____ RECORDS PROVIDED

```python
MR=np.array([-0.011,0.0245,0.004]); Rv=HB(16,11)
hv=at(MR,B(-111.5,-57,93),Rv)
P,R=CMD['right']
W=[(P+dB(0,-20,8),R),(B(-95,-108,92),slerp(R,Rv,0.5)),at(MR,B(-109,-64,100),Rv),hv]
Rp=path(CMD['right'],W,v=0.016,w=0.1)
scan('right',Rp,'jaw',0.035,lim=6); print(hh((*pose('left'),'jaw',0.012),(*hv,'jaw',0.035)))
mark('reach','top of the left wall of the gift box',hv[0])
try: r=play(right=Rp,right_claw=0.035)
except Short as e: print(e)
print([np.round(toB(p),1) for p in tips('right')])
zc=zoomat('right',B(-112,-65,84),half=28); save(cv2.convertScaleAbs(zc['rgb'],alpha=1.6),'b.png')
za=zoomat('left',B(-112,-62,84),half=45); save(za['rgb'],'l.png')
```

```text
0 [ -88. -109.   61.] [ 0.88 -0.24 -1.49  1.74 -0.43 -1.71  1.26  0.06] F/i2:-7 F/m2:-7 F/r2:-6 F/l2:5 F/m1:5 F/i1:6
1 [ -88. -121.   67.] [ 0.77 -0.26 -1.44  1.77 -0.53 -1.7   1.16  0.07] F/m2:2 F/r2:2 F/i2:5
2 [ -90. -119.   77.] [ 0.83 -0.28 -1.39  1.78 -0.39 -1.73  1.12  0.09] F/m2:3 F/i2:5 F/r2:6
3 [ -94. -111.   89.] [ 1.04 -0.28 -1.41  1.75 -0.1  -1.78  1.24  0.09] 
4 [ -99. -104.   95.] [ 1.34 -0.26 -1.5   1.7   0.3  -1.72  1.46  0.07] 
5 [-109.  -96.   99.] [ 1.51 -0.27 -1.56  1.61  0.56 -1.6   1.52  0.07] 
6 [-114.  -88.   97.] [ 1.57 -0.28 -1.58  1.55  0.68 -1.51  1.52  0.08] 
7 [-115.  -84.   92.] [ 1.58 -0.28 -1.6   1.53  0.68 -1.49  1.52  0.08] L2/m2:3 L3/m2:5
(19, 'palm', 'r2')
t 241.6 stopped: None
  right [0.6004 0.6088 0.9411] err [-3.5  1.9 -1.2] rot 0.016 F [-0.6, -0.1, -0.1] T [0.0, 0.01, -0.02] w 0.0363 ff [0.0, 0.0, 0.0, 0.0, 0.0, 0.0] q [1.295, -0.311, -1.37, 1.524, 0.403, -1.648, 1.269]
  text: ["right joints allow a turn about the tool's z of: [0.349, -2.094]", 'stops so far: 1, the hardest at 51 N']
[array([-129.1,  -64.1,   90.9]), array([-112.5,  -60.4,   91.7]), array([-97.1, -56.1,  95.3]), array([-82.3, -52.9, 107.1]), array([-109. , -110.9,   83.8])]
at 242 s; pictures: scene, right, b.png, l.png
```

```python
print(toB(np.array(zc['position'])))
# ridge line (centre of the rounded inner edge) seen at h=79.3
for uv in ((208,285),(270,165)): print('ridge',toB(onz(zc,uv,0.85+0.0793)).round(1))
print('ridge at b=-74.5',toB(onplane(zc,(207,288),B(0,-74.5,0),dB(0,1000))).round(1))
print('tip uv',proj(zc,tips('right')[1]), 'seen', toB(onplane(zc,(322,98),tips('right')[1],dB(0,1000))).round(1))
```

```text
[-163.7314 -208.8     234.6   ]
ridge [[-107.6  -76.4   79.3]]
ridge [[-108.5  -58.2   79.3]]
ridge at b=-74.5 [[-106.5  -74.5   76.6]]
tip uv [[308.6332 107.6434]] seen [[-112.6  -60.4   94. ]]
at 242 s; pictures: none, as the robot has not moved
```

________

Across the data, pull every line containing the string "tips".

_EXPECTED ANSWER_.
print([np.round(toB(p),1) for p in tips('right')])
print('tip uv',proj(zc,tips('right')[1]), 'seen', toB(onplane(zc,(322,98),tips('right')[1],dB(0,1000))).round(1))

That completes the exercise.